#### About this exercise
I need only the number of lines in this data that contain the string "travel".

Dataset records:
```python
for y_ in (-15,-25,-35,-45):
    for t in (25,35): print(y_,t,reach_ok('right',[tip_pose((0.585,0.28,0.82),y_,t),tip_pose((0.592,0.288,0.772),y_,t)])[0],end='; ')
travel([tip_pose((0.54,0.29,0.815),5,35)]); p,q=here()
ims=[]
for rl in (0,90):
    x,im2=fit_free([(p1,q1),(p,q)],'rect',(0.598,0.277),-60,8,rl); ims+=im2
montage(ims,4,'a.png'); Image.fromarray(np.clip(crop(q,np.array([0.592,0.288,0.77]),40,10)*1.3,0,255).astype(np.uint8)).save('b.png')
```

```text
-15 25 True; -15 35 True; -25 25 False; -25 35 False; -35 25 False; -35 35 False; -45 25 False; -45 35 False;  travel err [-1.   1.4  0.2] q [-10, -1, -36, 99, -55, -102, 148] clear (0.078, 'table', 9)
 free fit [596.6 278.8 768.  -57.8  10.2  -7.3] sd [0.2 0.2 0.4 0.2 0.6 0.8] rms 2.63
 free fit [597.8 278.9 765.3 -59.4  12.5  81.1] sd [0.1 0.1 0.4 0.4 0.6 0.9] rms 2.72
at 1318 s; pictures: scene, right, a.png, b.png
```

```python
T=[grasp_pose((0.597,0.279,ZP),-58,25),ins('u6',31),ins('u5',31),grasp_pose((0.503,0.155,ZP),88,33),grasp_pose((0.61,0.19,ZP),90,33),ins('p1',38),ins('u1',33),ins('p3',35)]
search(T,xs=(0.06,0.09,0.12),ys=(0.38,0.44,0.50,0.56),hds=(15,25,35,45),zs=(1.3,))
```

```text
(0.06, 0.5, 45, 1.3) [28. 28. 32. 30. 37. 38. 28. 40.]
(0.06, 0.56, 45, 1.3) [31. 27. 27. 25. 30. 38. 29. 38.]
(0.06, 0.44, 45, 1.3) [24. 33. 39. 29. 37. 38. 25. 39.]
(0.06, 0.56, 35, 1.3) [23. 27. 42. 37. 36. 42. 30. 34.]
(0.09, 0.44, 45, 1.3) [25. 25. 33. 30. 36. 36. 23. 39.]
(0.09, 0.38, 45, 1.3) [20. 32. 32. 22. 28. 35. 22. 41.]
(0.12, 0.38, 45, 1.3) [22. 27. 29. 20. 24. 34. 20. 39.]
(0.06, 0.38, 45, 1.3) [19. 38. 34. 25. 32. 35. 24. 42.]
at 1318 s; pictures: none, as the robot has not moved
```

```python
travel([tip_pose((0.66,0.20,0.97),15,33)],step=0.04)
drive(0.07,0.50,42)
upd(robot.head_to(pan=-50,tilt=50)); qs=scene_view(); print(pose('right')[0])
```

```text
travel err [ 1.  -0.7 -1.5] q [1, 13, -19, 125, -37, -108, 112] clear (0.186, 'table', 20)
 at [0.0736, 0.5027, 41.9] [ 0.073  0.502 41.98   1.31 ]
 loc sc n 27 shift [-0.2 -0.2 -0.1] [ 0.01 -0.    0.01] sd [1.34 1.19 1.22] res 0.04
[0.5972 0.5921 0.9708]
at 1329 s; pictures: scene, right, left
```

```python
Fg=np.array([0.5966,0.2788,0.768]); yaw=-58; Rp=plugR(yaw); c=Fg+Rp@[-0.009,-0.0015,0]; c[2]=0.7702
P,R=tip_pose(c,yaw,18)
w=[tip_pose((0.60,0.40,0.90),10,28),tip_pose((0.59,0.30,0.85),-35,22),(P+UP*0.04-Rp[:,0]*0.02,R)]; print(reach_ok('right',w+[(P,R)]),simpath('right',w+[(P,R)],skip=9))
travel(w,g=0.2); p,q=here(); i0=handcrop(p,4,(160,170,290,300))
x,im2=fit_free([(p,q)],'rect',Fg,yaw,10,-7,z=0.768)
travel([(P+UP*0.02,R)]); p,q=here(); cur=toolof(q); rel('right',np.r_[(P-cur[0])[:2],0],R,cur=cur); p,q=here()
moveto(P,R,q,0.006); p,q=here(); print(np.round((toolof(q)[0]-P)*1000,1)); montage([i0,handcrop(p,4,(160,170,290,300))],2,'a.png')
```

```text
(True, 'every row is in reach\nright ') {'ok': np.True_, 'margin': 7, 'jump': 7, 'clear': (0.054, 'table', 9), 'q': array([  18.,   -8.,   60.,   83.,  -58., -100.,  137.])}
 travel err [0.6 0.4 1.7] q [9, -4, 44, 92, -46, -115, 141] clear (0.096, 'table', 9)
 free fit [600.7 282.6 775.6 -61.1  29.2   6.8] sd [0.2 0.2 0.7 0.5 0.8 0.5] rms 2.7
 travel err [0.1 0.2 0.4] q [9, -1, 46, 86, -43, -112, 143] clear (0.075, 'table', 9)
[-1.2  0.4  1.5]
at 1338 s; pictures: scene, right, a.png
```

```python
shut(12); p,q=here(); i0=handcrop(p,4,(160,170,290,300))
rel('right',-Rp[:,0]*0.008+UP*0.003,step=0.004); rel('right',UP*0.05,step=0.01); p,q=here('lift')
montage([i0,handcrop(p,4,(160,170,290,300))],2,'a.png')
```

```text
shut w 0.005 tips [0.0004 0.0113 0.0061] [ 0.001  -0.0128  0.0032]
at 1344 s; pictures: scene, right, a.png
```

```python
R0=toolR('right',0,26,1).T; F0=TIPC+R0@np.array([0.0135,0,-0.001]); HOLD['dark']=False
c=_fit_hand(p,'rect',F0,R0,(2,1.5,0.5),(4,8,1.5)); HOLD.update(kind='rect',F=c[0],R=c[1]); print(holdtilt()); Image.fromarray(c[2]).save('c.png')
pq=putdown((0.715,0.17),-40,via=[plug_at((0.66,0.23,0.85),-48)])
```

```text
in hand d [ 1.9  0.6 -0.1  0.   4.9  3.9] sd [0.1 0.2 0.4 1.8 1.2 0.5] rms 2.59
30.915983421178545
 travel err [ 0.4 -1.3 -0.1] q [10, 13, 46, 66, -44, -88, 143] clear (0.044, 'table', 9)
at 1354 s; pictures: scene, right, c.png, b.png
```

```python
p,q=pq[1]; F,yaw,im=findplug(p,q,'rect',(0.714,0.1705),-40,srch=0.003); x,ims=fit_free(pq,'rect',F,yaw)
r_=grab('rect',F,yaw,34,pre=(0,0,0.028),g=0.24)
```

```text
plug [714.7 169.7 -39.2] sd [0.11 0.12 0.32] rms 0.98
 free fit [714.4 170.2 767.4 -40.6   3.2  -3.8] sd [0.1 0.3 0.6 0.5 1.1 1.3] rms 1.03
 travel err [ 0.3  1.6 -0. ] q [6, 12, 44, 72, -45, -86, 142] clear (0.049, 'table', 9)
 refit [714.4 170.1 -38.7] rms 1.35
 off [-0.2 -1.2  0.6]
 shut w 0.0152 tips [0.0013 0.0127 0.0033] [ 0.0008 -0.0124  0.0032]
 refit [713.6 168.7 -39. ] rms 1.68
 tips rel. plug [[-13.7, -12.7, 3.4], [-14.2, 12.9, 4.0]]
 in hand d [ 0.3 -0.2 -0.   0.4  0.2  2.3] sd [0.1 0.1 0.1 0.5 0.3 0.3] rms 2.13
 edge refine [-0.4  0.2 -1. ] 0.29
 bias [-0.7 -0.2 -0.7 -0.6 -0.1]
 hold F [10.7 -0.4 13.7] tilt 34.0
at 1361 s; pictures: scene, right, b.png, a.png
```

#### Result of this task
10